The paper ends with an illustration of this behaviour in a ‘real’ flow setting (here flow past a triangular corner region driven by a moving plate; they also illustrate the case of flow past a rectangular opening in an appendix, showing that the same theory can be applied in that case). They find excellent agreement with their theoretical predictions. This comparison nicely demonstrates how one might apply this idealised theory for corner flow to other settings involving flow past any sort of corner or ‘backwater’ region, and thus determine the extent of any stagnant clog that will form in that region.
3. The future
Viscoplastic flow past a corner is a fairly generic scenario, and the question of what controls the extent of any clogged plug that forms there is a natural one. This study goes some way to answer that, at least in cases where the corner is sufficiently deep. A natural question to ask is what happens in cases where the corner is not deep enough to contain the Newtonian solution at all, such that either the rigid corner plug or the rotating viscoplastic eddy reach out to the external flow. While there may be some quantitative differences in such cases, the general approaches of this paper should allow for a way of tackling such problems as well.
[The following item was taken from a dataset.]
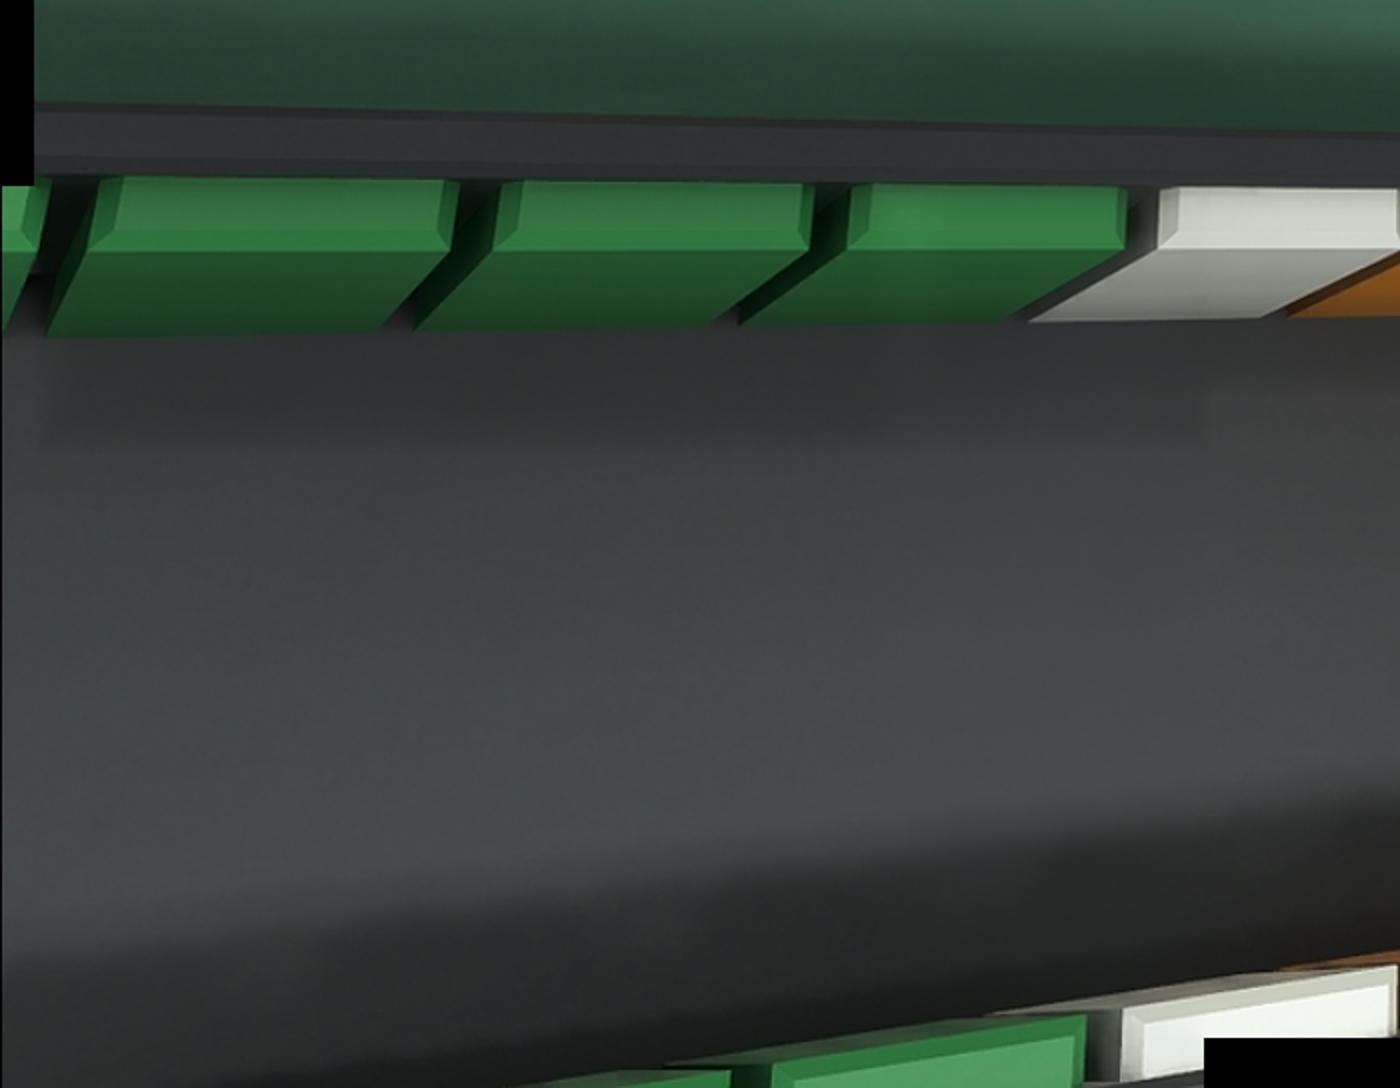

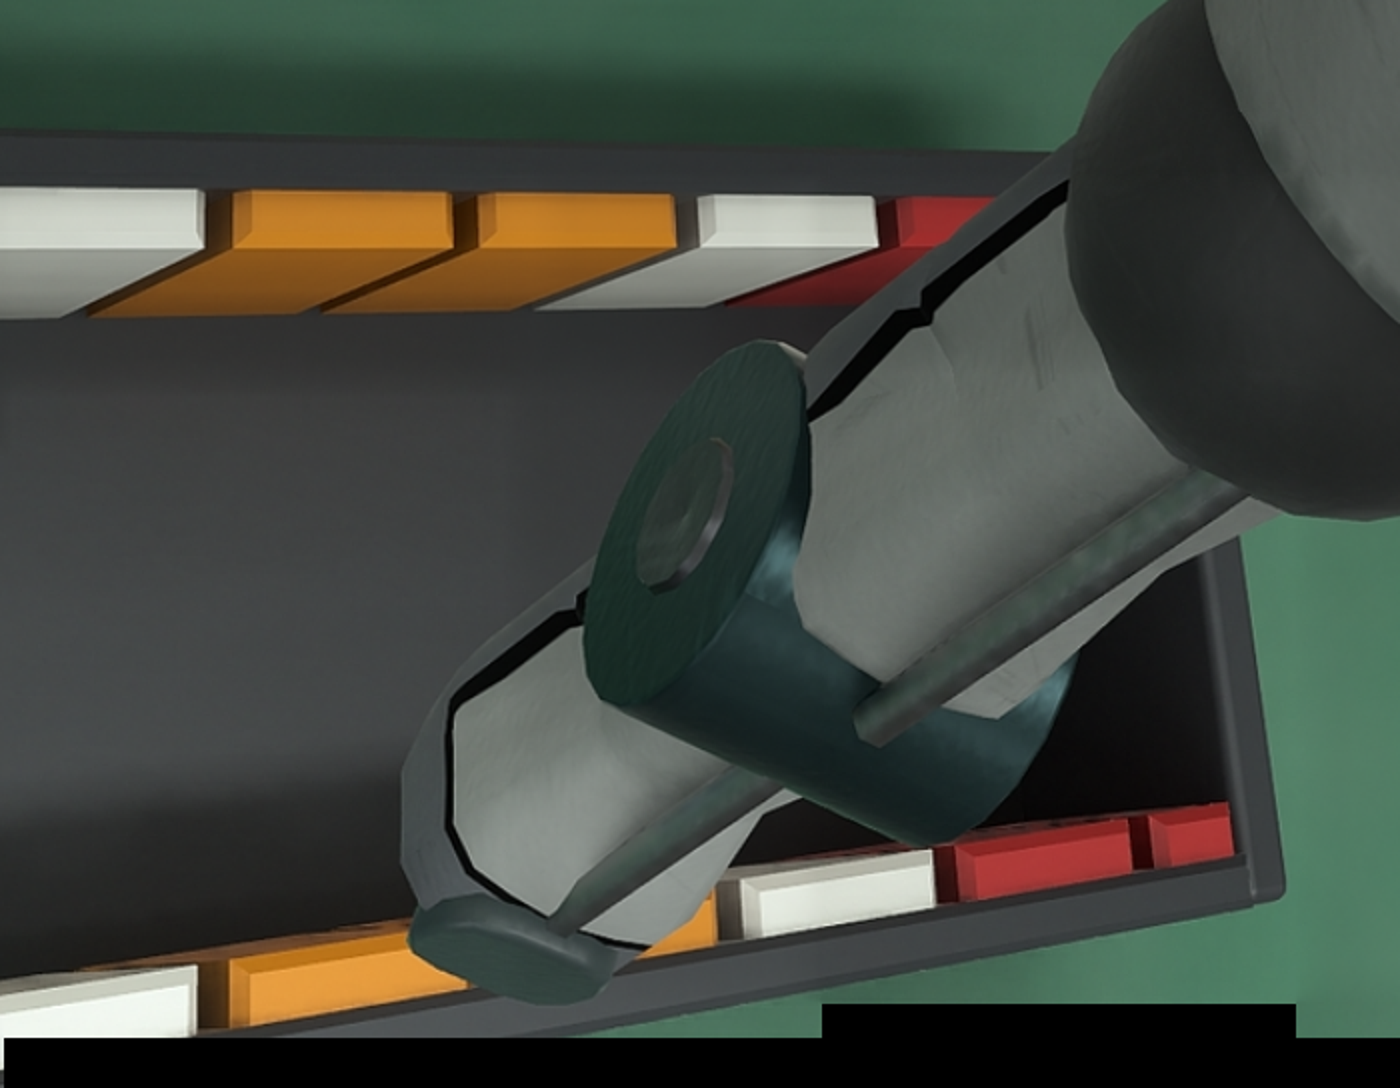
The degree to which the qualitative construction outlined here – a clogged corner region bounded by a rotating viscoplastic plug – carries over into different three-dimensional geometries is not obvious, and exploration of this problem would certainly be an interesting extension. The role of inertia on these corner flows would also be worth exploring, since decaying inertial forces in the corner could disrupt the flow and affect the extent of the corner plug. This is presumably an important question in cleaning or batch processing applications where strategies for disturbing clogged corners are desired.
Finally, the rheology of the material could affect the behaviour of the corner flow. The critical wedge angle for the formation of eddies, for example, varies with the power-law index of the fluid (Henriksen & Hassager Reference Henriksen and Hassager1989; Meyer & Creyts Reference Meyer and Creyts2017). This feature is presumably echoed by viscoplastic models with a power-law viscous behaviour (as in the Herschel–Bulkley law), although it seems unlikely that there would be substantive differences in the extent of the plugged-up corner, which is predominantly controlled by the yield stress of the material. More involved rheological models that include time dependence or elastic forces, on the other hand, could result in a disrupted plug structure and more complex dynamics.
Declaration of interests
The authors report no conflict of interest.